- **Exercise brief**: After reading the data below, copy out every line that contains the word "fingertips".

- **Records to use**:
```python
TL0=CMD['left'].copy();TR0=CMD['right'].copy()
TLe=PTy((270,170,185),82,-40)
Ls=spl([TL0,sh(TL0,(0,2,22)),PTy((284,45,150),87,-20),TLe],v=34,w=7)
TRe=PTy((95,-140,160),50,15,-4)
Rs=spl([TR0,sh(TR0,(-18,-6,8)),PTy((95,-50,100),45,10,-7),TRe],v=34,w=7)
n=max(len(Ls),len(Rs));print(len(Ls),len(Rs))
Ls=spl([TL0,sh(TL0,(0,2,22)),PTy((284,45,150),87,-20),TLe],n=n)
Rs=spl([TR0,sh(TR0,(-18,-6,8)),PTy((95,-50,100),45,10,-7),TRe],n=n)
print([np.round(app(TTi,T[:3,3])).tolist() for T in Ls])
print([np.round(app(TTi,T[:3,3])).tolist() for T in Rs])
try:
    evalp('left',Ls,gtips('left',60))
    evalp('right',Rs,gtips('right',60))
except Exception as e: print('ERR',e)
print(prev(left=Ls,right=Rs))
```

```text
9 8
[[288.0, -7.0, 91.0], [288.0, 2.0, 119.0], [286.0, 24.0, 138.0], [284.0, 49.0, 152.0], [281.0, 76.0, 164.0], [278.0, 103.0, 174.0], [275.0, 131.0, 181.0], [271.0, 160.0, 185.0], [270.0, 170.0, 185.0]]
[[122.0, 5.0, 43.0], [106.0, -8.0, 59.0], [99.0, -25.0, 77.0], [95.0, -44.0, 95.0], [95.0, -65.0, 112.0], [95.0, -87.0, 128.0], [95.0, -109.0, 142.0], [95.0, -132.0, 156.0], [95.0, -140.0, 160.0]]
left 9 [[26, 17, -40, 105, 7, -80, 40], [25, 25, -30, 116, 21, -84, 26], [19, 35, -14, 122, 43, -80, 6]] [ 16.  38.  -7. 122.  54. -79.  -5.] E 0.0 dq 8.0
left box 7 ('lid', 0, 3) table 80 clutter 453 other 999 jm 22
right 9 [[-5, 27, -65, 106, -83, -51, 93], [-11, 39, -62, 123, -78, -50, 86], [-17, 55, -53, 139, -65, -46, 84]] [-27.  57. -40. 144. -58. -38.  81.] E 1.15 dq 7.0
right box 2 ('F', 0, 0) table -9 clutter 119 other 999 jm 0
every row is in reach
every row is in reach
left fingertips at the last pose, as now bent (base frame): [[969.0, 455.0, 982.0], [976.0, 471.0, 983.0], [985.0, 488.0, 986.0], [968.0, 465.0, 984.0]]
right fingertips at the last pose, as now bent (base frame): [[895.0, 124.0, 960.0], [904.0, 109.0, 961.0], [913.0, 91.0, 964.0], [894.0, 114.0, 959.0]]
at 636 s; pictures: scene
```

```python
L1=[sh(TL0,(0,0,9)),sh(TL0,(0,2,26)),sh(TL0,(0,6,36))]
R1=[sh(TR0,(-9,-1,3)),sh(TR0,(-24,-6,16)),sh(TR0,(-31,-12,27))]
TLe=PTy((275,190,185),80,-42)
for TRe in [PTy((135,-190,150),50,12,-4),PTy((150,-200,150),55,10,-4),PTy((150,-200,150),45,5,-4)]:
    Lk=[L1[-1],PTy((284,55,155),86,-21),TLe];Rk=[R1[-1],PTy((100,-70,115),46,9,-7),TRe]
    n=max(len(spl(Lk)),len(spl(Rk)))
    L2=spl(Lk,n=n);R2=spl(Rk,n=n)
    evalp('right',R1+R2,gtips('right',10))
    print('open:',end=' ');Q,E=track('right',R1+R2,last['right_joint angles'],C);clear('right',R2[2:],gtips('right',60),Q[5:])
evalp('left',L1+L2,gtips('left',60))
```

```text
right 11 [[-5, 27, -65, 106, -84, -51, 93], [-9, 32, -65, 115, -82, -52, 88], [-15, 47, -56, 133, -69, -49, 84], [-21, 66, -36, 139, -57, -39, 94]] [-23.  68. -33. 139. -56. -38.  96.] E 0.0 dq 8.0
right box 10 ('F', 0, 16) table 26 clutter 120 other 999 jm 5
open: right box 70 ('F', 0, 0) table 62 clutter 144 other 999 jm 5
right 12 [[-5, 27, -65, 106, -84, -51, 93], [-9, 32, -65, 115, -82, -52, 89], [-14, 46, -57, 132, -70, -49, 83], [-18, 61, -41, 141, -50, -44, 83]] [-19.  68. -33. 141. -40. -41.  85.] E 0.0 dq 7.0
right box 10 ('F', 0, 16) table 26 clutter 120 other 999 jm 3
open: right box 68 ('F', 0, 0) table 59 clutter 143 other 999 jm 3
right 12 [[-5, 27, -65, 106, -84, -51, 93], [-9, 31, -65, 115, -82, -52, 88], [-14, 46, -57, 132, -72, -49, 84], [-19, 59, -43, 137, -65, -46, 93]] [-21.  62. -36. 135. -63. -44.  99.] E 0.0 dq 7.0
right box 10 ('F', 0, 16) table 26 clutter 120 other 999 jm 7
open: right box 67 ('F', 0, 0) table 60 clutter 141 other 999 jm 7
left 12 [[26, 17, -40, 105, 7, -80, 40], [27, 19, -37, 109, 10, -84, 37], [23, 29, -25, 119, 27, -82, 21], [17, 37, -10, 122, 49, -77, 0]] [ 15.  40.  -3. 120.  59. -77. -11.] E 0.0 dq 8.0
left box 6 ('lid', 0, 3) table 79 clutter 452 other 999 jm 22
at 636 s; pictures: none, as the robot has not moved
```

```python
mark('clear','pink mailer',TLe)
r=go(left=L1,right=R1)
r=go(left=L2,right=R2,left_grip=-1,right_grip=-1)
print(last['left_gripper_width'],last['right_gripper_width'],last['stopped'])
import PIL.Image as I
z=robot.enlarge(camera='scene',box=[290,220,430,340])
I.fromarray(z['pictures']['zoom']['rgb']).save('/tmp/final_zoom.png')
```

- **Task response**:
left fingertips at the last pose, as now bent (base frame): [[969.0, 455.0, 982.0], [976.0, 471.0, 983.0], [985.0, 488.0, 986.0], [968.0, 465.0, 984.0]]
right fingertips at the last pose, as now bent (base frame): [[895.0, 124.0, 960.0], [904.0, 109.0, 961.0], [913.0, 91.0, 964.0], [894.0, 114.0, 959.0]]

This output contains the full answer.